A waiting period for LTC insurance works like a deductible. Also known as an elimination or deductible period, it is the amount of time before a policy will begin paying benefits, after someone is eligible to receive them. Some people choose not to have a waiting period, so their policies pay from the first day they are eligible for benefits. Other people decide to pay for the first 30, 60 or 90 days of their care, so their policies don’t begin paying benefits until the waiting period has expired.

Some companies sell policies with a specific dollar amount as the policy deductible instead of a waiting period. In this case, benefits will begin once you have met the benefit trigger for care and paid for that amount of your care.

Some companies count only the days you receive paid care against the waiting period (service day waiting period); others count every day from the first day you become eligible for and receive care (calendar day waiting period). Some companies require you to meet this waiting period only once in your lifetime; others require you to meet it within a specific number of days or months, or each time you qualify for benefits and need LTC assistance. Most companies will not count the care you receive from family members as part of the waiting period.

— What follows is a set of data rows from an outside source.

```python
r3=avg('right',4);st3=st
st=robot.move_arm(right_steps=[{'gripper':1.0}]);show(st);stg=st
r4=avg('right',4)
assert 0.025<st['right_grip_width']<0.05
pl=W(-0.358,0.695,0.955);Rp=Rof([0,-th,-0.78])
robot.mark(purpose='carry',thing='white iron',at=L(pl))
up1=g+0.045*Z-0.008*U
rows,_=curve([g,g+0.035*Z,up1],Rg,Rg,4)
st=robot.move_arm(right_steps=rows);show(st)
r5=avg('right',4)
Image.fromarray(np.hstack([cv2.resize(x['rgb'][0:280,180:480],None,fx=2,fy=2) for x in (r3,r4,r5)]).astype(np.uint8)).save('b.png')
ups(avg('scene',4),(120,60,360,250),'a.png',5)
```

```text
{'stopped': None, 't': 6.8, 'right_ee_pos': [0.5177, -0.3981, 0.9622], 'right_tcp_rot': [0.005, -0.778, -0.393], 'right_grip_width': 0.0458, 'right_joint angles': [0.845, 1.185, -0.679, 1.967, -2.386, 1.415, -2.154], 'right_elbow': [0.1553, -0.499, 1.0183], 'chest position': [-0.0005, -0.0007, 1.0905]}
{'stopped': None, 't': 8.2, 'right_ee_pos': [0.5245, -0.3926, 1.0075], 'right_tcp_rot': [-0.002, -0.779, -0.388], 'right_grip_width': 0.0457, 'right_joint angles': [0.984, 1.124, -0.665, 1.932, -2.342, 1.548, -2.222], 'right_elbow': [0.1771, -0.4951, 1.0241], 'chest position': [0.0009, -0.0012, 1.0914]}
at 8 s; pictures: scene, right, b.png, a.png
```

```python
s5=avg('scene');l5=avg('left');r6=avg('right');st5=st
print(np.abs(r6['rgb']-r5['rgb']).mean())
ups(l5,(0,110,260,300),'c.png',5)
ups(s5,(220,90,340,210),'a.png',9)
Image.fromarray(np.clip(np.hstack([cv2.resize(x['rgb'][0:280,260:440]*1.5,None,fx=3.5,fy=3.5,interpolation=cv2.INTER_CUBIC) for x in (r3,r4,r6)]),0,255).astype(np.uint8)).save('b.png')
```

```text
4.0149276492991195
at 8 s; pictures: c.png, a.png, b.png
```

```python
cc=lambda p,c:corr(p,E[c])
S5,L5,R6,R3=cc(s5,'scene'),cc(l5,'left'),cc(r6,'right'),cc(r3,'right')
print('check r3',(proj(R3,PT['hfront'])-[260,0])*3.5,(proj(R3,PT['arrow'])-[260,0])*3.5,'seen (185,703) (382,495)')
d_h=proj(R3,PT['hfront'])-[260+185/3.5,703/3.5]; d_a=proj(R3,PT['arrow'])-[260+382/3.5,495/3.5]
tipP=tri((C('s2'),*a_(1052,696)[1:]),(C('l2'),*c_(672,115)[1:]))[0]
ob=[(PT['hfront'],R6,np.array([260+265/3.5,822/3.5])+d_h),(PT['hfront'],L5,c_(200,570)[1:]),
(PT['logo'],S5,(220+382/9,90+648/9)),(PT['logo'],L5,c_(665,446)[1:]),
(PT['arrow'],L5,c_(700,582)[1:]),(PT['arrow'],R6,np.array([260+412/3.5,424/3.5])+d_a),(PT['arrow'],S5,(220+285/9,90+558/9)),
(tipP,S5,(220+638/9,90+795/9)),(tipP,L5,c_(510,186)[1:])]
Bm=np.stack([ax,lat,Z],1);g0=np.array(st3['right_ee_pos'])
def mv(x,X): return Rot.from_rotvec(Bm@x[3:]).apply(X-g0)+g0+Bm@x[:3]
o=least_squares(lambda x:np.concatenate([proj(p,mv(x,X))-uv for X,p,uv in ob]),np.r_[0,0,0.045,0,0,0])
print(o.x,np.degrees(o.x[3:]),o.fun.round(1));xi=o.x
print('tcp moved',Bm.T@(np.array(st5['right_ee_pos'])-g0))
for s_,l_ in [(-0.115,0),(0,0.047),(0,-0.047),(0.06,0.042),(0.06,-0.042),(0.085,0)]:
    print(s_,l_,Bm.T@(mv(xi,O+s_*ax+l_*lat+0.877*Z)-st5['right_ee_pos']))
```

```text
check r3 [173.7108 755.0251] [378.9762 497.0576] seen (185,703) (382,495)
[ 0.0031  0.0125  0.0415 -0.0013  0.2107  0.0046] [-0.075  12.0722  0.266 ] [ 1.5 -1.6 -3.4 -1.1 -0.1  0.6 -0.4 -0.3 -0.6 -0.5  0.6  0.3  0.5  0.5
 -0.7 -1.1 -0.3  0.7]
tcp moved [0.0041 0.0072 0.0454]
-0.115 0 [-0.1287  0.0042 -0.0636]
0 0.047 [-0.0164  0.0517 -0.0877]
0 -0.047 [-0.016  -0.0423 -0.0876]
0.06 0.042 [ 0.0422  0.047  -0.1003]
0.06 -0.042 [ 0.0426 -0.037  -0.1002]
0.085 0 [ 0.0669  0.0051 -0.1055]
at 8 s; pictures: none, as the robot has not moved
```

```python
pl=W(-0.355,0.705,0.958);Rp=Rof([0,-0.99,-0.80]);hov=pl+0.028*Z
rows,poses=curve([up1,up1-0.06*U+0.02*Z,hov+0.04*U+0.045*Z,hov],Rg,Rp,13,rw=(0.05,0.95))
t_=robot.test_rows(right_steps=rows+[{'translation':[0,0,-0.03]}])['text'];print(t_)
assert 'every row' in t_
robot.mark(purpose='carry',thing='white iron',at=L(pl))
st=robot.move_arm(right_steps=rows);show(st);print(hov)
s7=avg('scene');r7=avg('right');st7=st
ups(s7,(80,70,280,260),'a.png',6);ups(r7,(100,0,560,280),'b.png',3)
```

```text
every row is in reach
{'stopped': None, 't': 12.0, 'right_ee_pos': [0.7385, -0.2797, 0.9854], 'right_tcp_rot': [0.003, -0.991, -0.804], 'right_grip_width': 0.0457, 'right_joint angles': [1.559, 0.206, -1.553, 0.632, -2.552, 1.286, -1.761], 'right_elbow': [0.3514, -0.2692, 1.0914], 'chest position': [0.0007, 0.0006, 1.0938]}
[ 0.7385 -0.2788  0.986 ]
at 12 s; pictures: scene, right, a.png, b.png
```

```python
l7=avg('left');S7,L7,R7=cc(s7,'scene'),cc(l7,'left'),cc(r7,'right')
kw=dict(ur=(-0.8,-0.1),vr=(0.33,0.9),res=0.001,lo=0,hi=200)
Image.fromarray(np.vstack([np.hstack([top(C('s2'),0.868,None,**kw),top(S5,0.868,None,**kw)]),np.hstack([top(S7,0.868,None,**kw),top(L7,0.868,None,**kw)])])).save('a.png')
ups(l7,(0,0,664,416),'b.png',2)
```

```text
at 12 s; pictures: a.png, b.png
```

Be sure you understand how the company calculates the waiting period for the policy you are considering. Otherwise, it can be very expensive both now and in the future. If you choose a 30-day waiting period and the company only counts each day you receive care toward the waiting period, the number of days before the policy begins paying benefits could be much longer than you expect. For example, if you receive home care for 3 days each week, it could take 10 weeks, or 70 days before you meet the 30-day waiting period. If you require care in a nursing home, you would need to pay for the first month (30 days) of care. The cost for nursing home care increases each year with inflation. According to one insurance company’s study, nursing home costs over the last 9 years costs have gone up about 3.5% annually.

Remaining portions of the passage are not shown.